The city clerk’s office and the city’s election commission “will be responsible for the cost of reprinting the ballots in this case,” Tyus wrote.

Genya Coulter, election systems analyst at the Open Source Election Technology Institute, said such issues with ballots are more common than people realize, particularly in places like Michigan where so many communities run their own elections.

In Owosso last summer, a misplaced decimal point meant a heading in a millage question was different from the question itself. No one caught the error until a few weeks before the election, “despite multiple rounds of proofreading,” City Clerk Amy Kohagen said at the time. (In an interview with Votebeat, she recalled the time years ago when a county ballot had the word “public” misspelled as “pubic.”) Reprints have also been required after candidates were incorrectly left off the ballot or after incorrect color coding meant voters got the wrong ballot for their precinct.

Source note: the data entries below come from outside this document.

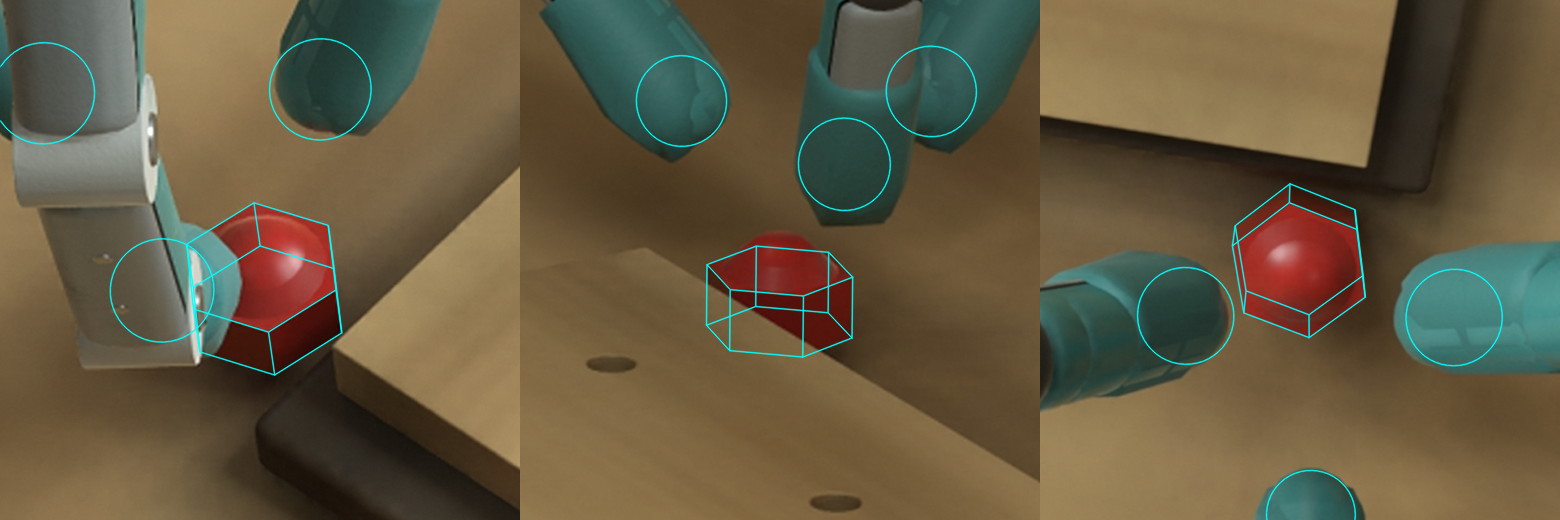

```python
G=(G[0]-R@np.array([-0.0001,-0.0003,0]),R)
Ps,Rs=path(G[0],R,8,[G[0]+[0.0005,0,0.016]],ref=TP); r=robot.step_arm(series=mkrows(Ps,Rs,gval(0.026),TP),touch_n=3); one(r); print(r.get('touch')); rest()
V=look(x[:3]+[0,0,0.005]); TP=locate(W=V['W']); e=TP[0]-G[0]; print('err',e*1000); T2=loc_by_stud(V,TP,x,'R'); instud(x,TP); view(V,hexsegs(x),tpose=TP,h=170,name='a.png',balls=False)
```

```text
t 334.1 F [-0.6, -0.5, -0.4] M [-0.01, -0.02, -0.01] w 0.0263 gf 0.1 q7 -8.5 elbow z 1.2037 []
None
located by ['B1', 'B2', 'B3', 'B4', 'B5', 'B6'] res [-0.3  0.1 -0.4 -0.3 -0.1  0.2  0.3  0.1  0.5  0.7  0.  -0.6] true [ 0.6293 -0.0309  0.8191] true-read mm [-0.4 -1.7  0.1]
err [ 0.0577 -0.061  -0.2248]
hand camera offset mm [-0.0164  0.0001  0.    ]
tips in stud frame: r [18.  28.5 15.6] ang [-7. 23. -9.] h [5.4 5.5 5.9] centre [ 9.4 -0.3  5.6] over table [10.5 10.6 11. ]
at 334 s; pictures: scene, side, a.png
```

Coulter said Dearborn officials did the right thing after discovering the error by publicizing the problem early and immediately implementing a solution

That quick acknowledgement meant that only a small number of residents — about 5% of absentee voters — had actually returned the incorrect ballots before the problem was noticed, Darany said. Voters should have their new ballots, marked with a bright green sticker, in their hands already.

If voters return both ballots, the original ballot will be spoiled and the correct one will be processed. For voters who return the initial ballot but not the corrected one, poll workers will have to copy their choices onto a corrected ballot and process that one. Only one ballot will ultimately be counted for each voter.

That’s already a familiar procedure for the city, Darany said. Last year, the city had to process about 350 ballots that way because overseas and military voters’ ballots “come back on a form,” and the choices have to be copied onto a ballot for counting, he said.

This year, he expects that even with the error, that number of ballots that need to be copied over will be the same or lower. The city will have extra people on standby to help.

As for the cost, Darany figures the city is still ahead of the game.

“One thing people don’t know is that we were planning at the end of the November to give the City Council a report letting them know how much we saved this year on elections because we did some consolidations, which means fewer workers, fewer tabulators to test and so on,” Darany said. “We were prepared to give the council a letter saying we had saved $27,000 this year amid our effort to make our elections more efficient. Now it just might be $27,000 minus that $3,600.”